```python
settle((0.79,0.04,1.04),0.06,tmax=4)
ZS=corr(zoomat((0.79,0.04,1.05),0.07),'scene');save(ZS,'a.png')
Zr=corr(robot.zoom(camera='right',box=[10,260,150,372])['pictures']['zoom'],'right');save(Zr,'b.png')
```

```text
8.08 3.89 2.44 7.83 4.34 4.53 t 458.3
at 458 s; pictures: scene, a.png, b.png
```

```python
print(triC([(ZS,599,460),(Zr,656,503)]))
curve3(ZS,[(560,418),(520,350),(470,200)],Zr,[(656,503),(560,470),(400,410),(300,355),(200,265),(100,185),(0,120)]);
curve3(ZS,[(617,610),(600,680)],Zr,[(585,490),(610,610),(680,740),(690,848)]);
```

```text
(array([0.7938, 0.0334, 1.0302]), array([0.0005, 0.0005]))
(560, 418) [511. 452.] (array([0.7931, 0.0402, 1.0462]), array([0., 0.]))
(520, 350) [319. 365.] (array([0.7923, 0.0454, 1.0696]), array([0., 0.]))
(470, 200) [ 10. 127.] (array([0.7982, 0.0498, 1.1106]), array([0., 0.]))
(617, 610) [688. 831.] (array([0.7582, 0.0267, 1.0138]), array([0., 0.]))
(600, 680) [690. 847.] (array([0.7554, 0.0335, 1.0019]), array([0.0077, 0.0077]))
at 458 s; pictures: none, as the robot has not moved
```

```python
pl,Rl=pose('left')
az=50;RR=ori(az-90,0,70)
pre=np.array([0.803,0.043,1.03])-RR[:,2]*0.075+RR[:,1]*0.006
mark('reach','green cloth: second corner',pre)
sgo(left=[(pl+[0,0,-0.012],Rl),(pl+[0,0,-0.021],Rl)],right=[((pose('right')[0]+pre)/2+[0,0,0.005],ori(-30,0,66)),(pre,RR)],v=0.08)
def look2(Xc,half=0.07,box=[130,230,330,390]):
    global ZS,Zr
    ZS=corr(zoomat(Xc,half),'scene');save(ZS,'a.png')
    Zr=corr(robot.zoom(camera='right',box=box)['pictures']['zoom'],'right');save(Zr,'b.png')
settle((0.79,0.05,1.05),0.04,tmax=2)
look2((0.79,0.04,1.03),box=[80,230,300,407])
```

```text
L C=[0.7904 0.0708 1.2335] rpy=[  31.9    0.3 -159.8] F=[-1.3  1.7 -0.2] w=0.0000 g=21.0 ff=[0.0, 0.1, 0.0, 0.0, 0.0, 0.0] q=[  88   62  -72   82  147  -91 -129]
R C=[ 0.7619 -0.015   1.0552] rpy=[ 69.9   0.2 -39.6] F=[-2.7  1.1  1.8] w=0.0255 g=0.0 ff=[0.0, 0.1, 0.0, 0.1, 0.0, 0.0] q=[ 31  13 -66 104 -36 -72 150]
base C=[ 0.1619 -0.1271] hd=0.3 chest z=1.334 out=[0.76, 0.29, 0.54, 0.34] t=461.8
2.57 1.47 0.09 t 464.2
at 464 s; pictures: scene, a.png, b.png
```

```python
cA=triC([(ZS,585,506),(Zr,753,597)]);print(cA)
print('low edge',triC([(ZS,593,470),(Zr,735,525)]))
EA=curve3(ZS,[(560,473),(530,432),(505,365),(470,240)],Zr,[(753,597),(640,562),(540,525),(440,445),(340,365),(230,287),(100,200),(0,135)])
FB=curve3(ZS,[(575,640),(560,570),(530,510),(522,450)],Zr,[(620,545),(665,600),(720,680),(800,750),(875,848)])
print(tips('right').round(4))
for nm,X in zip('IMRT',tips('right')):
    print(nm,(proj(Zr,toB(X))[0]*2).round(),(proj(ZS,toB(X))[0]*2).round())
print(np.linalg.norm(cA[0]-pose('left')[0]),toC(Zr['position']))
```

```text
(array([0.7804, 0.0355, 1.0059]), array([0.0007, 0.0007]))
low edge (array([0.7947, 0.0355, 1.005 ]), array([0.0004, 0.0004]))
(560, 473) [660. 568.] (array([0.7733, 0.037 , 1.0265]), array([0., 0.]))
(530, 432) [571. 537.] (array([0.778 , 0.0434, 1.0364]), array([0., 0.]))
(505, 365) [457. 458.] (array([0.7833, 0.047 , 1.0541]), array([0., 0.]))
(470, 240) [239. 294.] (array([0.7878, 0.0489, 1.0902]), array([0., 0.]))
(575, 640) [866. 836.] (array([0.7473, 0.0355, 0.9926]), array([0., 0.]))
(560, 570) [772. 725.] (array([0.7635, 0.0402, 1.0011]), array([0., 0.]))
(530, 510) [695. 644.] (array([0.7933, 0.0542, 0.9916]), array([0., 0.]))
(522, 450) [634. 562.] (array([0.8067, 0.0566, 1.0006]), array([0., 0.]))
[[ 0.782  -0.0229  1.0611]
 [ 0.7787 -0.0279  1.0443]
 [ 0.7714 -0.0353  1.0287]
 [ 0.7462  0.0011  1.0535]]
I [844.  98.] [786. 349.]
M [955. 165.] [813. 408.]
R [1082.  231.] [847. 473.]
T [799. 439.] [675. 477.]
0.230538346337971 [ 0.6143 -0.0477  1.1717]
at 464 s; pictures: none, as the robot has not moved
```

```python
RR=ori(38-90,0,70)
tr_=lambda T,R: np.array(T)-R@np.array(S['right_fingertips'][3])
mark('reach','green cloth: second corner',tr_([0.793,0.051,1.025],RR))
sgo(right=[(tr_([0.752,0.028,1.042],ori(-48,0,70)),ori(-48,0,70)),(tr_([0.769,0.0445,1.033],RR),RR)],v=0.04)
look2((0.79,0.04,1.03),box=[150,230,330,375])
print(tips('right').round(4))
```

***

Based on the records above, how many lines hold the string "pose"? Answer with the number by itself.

3